Ongoing weakness in emerging-markets growth has extended a monetary policy easing cycle that has been under way since mid-2011. As of September 2012, eight of the 19 major emerging market central banks that we track closely have cut policy interest rates (not counting Turkeys central bank, which also eased rates in somewhat more complicated fashion). Even with no moves from heavyweight China, the aggregate emerging-markets policy interest rate has fallen 14 basis points since September, and emerging-markets policymakers have unwound about two thirds of the tightening they implemented in 2010 and early 2011 (see Chart 1).
This year, however, seems likely to bring significant improvement in emerging-markets growth. The business cycle already appears to have turned in China and, perhaps less convincingly, elsewhere in emerging-markets Asia. Following exceptional weakness during the second quarter of 2011 through the third quarter of 2012 when growth in emerging-markets gross domestic product averaged 5.0 percent, nearly a point and a half below its estimated potential rate the expansion is likely to return toward its trend rate during 2013. This pickup owes to earlier policy easing (monetary but also in some cases fiscal), and the end of an extended inventory-related weak patch for global manufacturing, to which emerging markets in Asia, in particular, are heavily exposed.

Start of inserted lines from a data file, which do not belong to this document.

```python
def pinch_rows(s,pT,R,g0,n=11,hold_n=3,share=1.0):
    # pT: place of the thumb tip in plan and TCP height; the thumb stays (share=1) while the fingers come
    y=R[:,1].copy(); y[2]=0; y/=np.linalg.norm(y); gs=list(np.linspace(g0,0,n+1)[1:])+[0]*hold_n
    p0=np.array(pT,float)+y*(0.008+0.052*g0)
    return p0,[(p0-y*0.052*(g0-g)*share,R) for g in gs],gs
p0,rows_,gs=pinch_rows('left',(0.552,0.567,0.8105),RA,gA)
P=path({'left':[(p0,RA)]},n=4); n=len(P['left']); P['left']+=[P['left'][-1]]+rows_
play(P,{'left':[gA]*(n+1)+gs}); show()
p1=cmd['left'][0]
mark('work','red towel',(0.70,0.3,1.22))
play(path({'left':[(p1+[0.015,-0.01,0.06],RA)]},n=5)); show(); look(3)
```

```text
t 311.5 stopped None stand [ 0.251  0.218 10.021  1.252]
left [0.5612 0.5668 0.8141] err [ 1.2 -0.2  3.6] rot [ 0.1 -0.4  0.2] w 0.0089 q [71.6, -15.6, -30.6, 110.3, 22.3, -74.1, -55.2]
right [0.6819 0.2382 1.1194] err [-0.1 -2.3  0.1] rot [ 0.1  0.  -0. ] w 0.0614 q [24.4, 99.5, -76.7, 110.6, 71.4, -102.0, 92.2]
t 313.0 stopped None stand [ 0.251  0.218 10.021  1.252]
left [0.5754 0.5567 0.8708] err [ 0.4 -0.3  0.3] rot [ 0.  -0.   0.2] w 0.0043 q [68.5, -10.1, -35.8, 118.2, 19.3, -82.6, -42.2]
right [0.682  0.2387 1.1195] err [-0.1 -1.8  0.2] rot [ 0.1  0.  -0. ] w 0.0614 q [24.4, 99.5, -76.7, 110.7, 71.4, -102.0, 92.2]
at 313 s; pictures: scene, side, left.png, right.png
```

The stronger growth atmosphere will likely shift the direction of emerging-markets monetary policy, beginning in Asia. Having experienced strong rebounds in the immediate postrecession period, these economies appear to be operating with much less slack than is the case in Europe, the Middle East and Africa or parts of Latin America. Unemployment rates in Asia stand more or less in line with long-run averages (see Chart 2). With policy interest rates already fairly low and growth in the process of turning, the monetary easing process in emerging-markets Asia has likely come to an end. Indeed, the last set of rate cuts in the region came in October 2012. (India, where the business, inflation and policy cycles are following an idiosyncratic rhythm, represents a possible exception, and rates may fall there later this year.)
Chart 1: EM policy interest rate (% per annum, GDP-weighted)
Source: Source: JPMSI, Bloomberg, JPMAM; data as of January 2013
Market interest rates have detected this prospect. Two-year swap rates in emerging-markets Asia have closely followed the ups and downs of the business cycle and associated sentiment swings since 2011. After moving lower in the second quarter of 2012 amid the global risk-asset sell-off, rates have drifted up more recently (see Chart 3). Thus far, however, the increases look fairly marginal. Moreover, rate curves have not yet begun pricing in policy rate hikes. For the most part, they look consistent with unchanged policy rates over the next two years, with a modest cut still priced in South Korea.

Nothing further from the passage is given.